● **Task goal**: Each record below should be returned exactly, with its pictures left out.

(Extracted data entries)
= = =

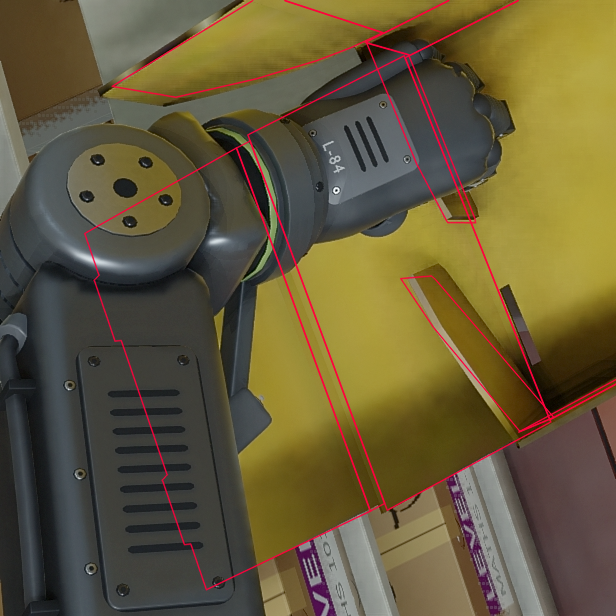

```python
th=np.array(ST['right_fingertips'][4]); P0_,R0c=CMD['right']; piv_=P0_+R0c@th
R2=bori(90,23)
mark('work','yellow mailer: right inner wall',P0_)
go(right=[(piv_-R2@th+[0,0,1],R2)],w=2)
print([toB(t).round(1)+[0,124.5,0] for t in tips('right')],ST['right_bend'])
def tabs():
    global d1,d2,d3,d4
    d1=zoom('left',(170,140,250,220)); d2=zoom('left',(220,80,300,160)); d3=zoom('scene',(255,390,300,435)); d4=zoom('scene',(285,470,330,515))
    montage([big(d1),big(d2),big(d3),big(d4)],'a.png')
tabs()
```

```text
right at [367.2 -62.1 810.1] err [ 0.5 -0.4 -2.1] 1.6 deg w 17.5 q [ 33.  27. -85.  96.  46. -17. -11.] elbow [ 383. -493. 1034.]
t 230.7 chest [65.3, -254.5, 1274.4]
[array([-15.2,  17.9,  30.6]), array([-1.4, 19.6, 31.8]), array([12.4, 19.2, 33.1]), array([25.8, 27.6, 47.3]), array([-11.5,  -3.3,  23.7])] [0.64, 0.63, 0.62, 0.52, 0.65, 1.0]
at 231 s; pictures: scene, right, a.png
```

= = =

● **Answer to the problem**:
```python
th=np.array(ST['right_fingertips'][4]); P0_,R0c=CMD['right']; piv_=P0_+R0c@th
R2=bori(90,23)
mark('work','yellow mailer: right inner wall',P0_)
go(right=[(piv_-R2@th+[0,0,1],R2)],w=2)
print([toB(t).round(1)+[0,124.5,0] for t in tips('right')],ST['right_bend'])
def tabs():
    global d1,d2,d3,d4
    d1=zoom('left',(170,140,250,220)); d2=zoom('left',(220,80,300,160)); d3=zoom('scene',(255,390,300,435)); d4=zoom('scene',(285,470,330,515))
    montage([big(d1),big(d2),big(d3),big(d4)],'a.png')
tabs()
```

```text
right at [367.2 -62.1 810.1] err [ 0.5 -0.4 -2.1] 1.6 deg w 17.5 q [ 33.  27. -85.  96.  46. -17. -11.] elbow [ 383. -493. 1034.]
t 230.7 chest [65.3, -254.5, 1274.4]
[array([-15.2,  17.9,  30.6]), array([-1.4, 19.6, 31.8]), array([12.4, 19.2, 33.1]), array([25.8, 27.6, 47.3]), array([-11.5,  -3.3,  23.7])] [0.64, 0.63, 0.62, 0.52, 0.65, 1.0]
at 231 s; pictures: scene, right, a.png
```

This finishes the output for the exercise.